CALL FOR PROPOSALS:

ORGANIZERS

  • Harvey Thorleifson, Chair
    Minnesota Geological Survey
  • Carrie Jennings, Vice Chair
    Minnesota Geological Survey
  • David Bush, Technical Program Chair
    University of West Georgia
  • Jim Miller, Field Trip Chair
    University of Minnesota Duluth
  • Curtis M. Hudak, Sponsorship Chair
    Foth Infrastructure & Environment, LLC

 

Paper No. 3
Presentation Time: 2:10 PM

LOS FRAILES IGNIMBRITES OF THE CENTRAL ANDEAN ALTIPLANO PLATEAU: CHEMISTRY, EVOLUTION AND TECTONIC SETTING


KAY, Suzanne Mahlburg, EAS, Cornell University, Ithaca, NY 14853, smk16@cornell.edu

A large number of very voluminous backarc dacitic ignimbrites of the large monotonous type have erupted on the high Central Andean Puna-Altiplano Plateau since 10 Ma. The best studied of are the southern Puna Galan complex and the central plateau Puna Altiplano Volcanic (APVC) complexes. In contrast, the giant < 25 Ma backarc los Frailes complex in the Altiplano to the north has been little studied with most work focused on the > 12-14 Ma units associated with world class Ag, Sn and Zn deposits. Here, we show that the voluminous < 14 Ma K-rich biotite-bearing andesitic to dacitic (58-69% SiO2) los Frailes complex ignimbrites differ from the Galan and APVC ignimbrites in having a more peraluminous chemistry, extreme HREE depletion (Sm/Yb=5-12) and LREE enrichment (up to 90 ppm La) and more arc like HFSE/LREE ratios (La/Ta=35-50). At the same time, their 87Sr/86Sr ratios (~0.711-0.712) are in the range of the Galan and APVC ignimbrites.
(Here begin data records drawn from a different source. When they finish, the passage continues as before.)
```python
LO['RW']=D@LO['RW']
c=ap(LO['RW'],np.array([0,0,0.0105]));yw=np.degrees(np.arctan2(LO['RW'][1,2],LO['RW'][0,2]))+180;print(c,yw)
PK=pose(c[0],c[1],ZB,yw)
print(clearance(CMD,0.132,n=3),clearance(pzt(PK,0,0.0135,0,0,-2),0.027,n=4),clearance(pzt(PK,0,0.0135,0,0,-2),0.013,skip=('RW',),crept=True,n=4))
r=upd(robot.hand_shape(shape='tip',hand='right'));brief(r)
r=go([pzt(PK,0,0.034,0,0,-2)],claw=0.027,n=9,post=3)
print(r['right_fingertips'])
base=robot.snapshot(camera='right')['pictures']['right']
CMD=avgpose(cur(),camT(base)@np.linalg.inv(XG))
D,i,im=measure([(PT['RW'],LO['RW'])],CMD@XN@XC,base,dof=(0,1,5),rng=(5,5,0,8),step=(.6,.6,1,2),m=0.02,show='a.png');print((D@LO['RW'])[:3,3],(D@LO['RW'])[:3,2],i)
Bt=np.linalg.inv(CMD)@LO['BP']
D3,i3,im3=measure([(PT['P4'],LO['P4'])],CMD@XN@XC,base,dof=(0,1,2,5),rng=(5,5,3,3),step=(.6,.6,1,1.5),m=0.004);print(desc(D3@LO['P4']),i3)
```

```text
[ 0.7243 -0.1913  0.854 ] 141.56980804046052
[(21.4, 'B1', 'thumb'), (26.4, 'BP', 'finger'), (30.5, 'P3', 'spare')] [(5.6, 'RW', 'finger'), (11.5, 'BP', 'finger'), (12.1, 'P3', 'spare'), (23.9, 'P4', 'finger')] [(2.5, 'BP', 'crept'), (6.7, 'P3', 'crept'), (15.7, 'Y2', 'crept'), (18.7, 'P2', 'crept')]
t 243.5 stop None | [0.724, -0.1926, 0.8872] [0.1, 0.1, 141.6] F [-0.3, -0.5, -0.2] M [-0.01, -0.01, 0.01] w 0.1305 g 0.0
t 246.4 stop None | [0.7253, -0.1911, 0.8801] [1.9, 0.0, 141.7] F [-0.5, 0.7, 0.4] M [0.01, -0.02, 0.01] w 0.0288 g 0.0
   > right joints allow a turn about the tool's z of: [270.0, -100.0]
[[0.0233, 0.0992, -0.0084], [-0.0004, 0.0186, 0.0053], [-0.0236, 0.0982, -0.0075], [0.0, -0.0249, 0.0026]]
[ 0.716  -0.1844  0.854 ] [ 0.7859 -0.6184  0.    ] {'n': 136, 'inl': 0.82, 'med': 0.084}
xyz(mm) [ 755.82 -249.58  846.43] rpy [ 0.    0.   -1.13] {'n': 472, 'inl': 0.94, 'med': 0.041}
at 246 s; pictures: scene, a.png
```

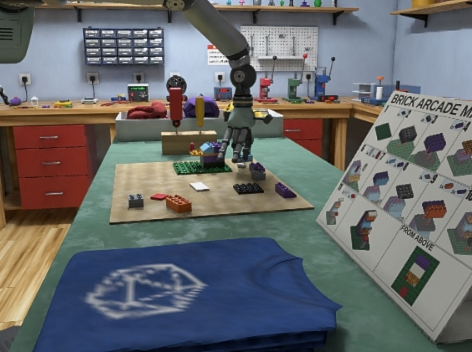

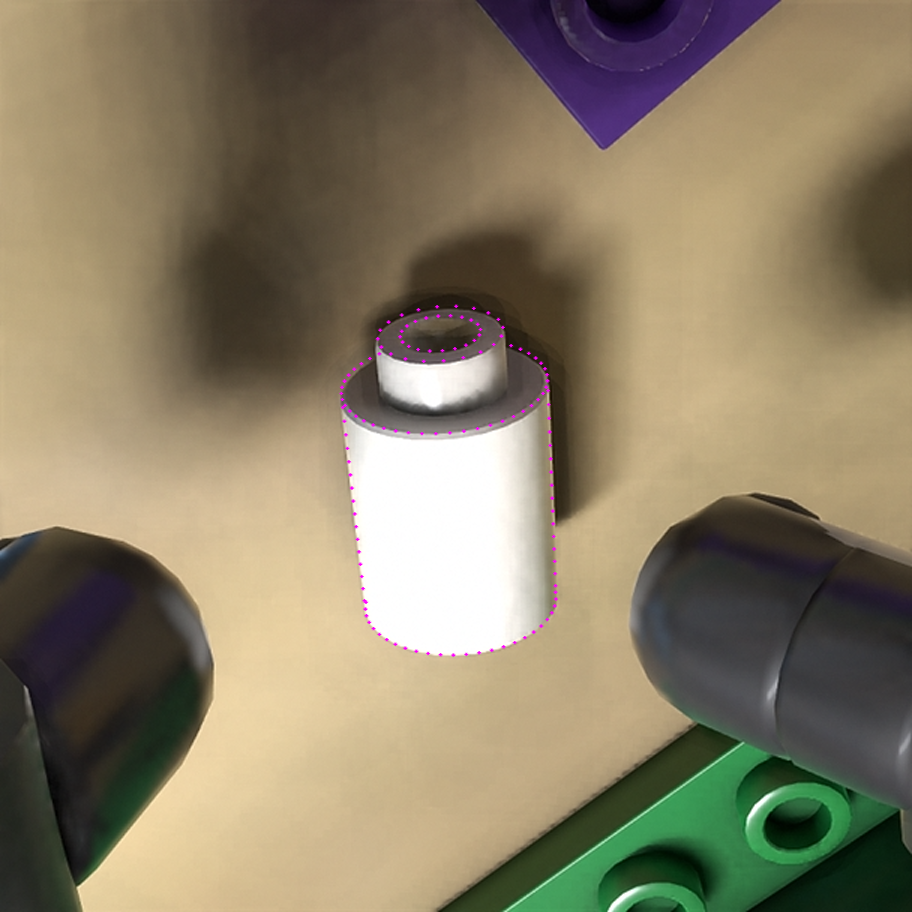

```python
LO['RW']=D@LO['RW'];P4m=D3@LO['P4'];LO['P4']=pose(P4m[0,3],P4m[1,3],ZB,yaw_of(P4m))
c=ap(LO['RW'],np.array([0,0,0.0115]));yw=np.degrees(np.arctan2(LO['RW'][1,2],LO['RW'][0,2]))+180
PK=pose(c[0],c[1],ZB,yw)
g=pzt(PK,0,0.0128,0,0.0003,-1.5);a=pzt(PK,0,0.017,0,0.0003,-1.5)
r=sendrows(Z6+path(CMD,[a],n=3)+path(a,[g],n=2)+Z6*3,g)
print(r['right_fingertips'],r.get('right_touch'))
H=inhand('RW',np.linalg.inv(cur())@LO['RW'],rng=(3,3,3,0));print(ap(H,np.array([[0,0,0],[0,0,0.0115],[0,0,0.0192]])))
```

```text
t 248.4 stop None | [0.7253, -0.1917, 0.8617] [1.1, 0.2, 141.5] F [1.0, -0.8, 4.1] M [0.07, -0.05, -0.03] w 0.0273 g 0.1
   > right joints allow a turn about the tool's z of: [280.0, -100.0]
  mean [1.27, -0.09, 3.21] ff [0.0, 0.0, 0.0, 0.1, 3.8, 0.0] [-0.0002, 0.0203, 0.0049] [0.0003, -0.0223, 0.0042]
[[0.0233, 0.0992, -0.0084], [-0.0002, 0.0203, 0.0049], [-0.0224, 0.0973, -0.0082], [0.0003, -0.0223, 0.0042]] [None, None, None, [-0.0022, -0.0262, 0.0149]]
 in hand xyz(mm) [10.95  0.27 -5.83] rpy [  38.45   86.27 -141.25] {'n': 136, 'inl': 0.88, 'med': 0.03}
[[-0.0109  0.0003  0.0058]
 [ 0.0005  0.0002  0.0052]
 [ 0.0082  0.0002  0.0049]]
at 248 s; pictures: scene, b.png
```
Their extreme HREE depletion requires garnet as a deep restitic phase and the presence of cordierite crystals requires equilibration at < ~14 km before eruption. The los Frailes ignimbrites are best interpreted as hybrid mixtures of enriched decompression mantle magmas and deep crustal melts that experienced a multistage crustal evolution before eruption. Temporal variations in their Sm/Yb ratios can be correlated with the regional shortening and uplift history of the Altiplano suggesting that:: a) very high Sm/Yb ratios (7- 12) in 14-12 Ma ignimbrites reflect a very thick underlying crust (> 70 km?) related to 26-17 Ma crustal shortening beneath the plateau, b) lower ratios (5-7 Ma) in 8-7 Ma flows reflect lithospheric foundering in an important pulse of plateau uplift (Garzione et al.2008), and c) a return to higher ratios in voluminous < 5Ma flows reflects renewed thickening in response to foreland shortening and crustal flow beneath the plateau. Ages of many units remain uncertain, but chemical similarities of widespread, volumetrically important flows with an ignimbrite flow dated at 2.2 Ma by Barke et al. (2007) support important < 3 Ma (800 km3) activity above low velocity mantle and crustal low velocity anomalies seen in seismic profiles (e.g., Beck and Zandt 2002).